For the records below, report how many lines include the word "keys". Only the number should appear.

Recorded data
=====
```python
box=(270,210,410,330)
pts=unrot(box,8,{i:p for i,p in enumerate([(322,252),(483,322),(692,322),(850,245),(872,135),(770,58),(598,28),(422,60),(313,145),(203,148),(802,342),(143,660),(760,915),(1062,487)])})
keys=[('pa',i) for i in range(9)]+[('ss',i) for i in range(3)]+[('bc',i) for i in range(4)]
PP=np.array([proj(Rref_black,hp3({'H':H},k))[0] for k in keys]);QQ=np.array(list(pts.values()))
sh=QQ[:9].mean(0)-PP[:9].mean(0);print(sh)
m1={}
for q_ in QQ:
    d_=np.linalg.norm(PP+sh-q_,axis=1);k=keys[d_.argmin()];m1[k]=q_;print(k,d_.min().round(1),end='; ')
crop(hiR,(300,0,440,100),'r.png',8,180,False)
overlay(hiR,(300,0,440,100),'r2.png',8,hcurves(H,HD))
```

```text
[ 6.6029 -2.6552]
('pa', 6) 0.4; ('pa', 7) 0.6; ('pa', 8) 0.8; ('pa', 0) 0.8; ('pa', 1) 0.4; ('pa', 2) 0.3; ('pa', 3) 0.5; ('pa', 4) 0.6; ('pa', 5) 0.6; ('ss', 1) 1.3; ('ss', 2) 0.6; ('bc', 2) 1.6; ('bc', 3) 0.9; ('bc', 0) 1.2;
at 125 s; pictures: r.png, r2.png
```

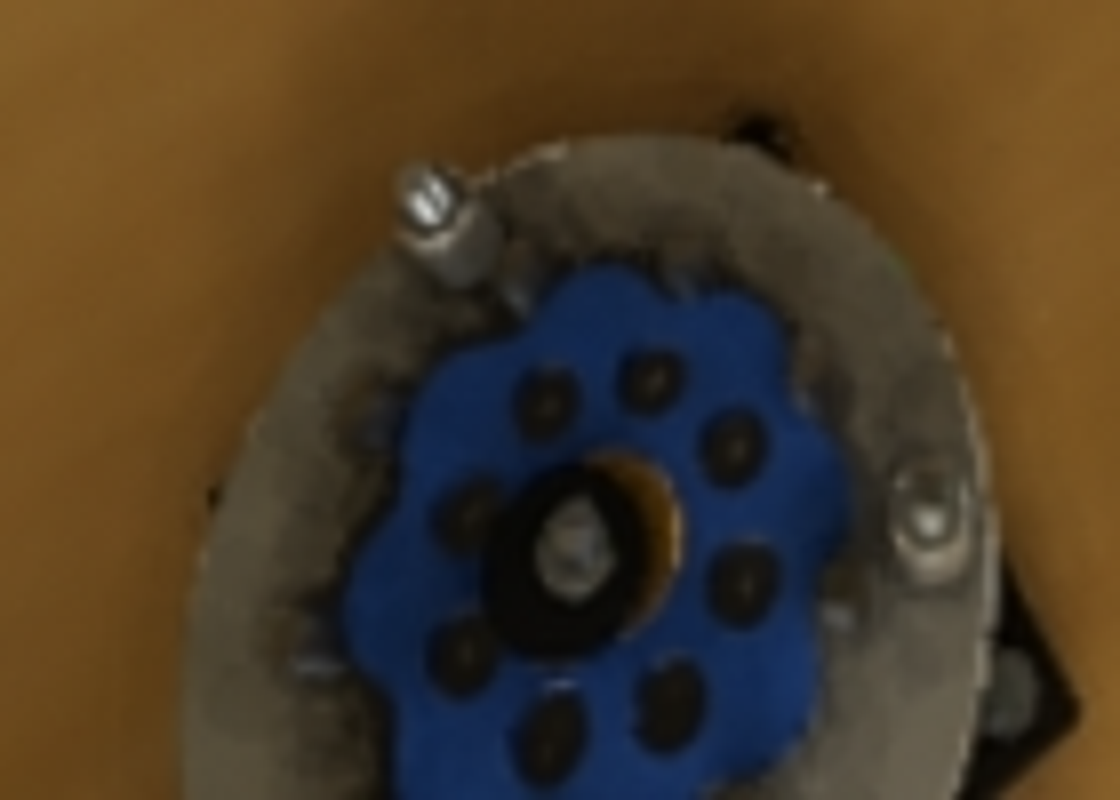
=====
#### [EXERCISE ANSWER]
3